Did they ever. At times it seemed like the Griffins had an extra player on the ice – so limited was the free space and time for the Broncos.

"We went in with the mentality that our game has to look the same regardless of the team we're playing," said MacEwan head coach Lindsay McAlpine, whose squad finished 26 points ahead of the Broncos in the standings. "We knew it would be a different type of challenge to play Olds. They come out hard and I think they got a little deflated a little earlier than I expected out of them.

"We kept pushing and pushed through a rougher third period, and we capitalized on some opportunities that we sometimes haven't in the past."

Strategy No. 1 was to junk up the front of the net with as many bodies, sticks, arms and legs as possible so that Broncos' workhorse goaltender Jaydlin Spooner – who led the ACAC with 558 saves in the regular season – couldn't make a clean save.

MacEwan's opening tally just 4:14 into the contest was case in point. Kyrelle Skoye sifted a shot from the point through a mess of traffic and past Spooner.

"That's been a huge focus for us, actually since September," said McAlpine. "Our team sometimes gets playing on the outside with puck control and not actually getting pucks to the net. I think we've done a way better job in the last half year.

"I think we've got a lot of good goalies in our league, so it's an area we need to keep building on."

Olds' best chance of the game came with two minutes left in the first period when the puck stopped on a bad patch of ice inside the Griffins' blueline and tripped up MacEwan's defence, allowing Tori Chenier to get two whacks at a puck in tight while short-handed. But Sandy Heim coolly turned her aside.

Heim made 12 saves for a shutout, many of them several minutes apart.

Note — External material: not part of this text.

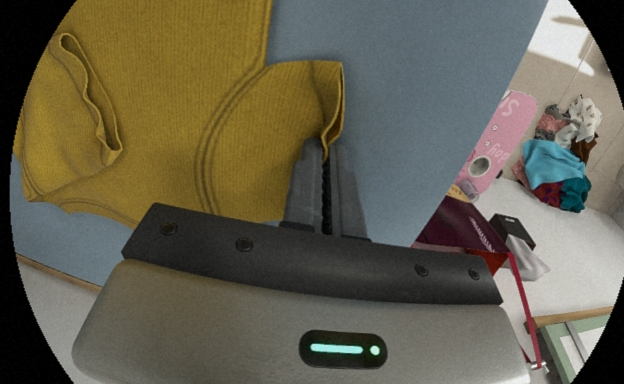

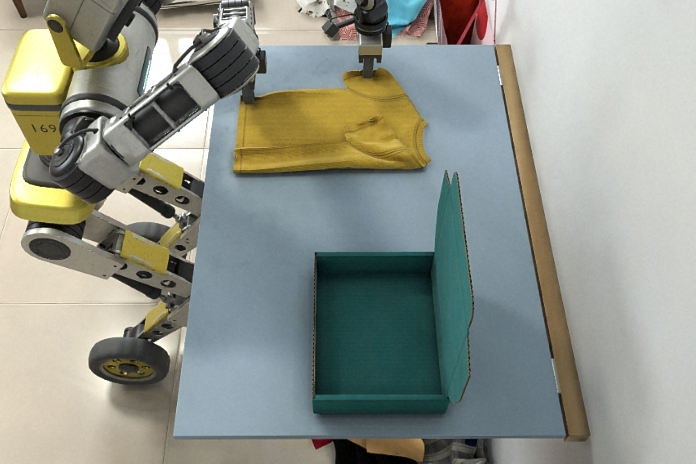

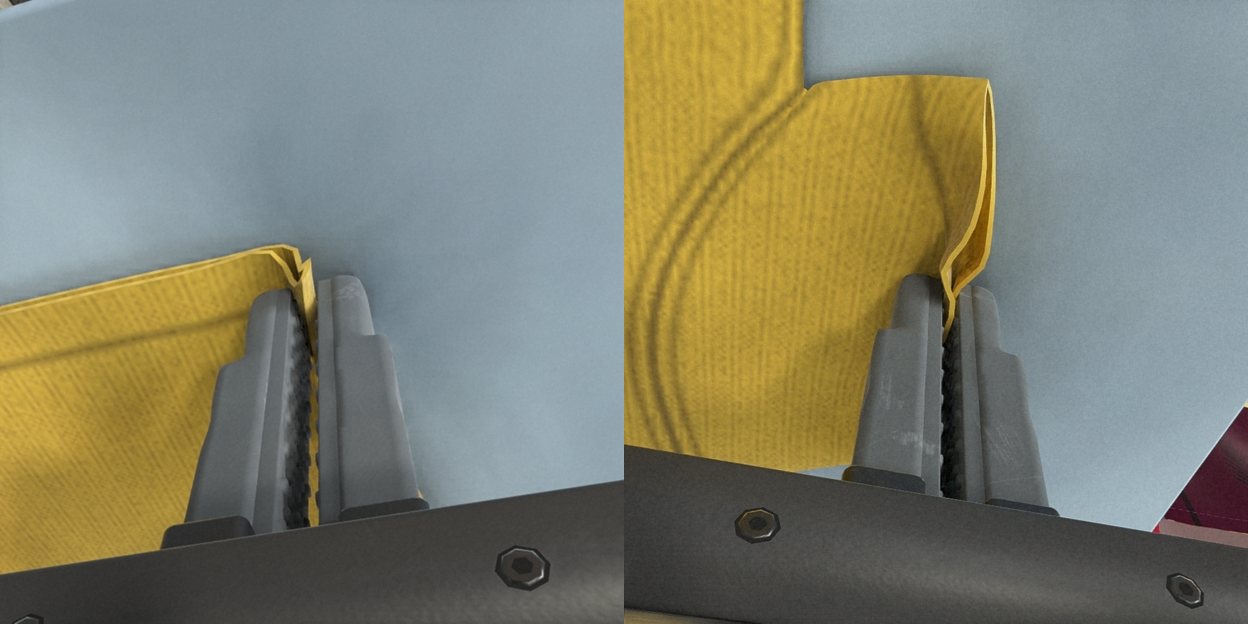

"Her and I had that chat pre-game where she's got to find that line of not being too intense but staying involved in the game," said McAlpine. "There's times when she didn't get a shot for upwards of 10 minutes and she was able to make a key save for us and she did great."

Not long after that Olds chance, MacEwan rookie Amanda Murray shelved a shot from the low slot just as a powerplay was expiring to give the Griffins a 2-0 lead heading to the room.

Amazingly, despite running into some early penalty trouble, the Griffins still outshot the Broncos 17-3 in the first period.

The second period was more of the same with MacEwan pouring on the pressure. Just 3:33 into it, Jans stabbed home a loose rebound sitting outside the crease.

Less than three minutes later, enjoying another powerplay, the Griffins made it 4-0 when Carley Jewell walked in from the blueline around a defender and wired a shot under Spooner's glove.

With 24 seconds left in the frame, Dominique Scheurer raced down the left wing and sent a perfect pass in for Nikki Reimer, who, with a defender draped all over her, snapped a backhander past Spooner for a 5-0 advantage.

Jans scored one more at 4:18 of the third period when Spooner was out of position after a save and the Griffins forward beat two defenders trying to guard an empty cage.

"It was just net traffic," said MacEwan player of the game Jans about both her tallies. "And I think that's one of our biggest focuses is to get the net traffic in front of their goalie because obviously their goalie's pretty hot coming into playoffs."

ICE CHIPS … Besides Jans, four other Griffins had multi-point games (Skoye and Murray with a goal and an assist, and Raven Beazer and Chantal Ricker with two helpers each) … Spooner made 42 saves for Olds in a losing effort … Faith Volk was named player of the game for the Broncos … Should Game 3 of the series be required, it will be Sunday (1 p.m., Downtown Community Arena).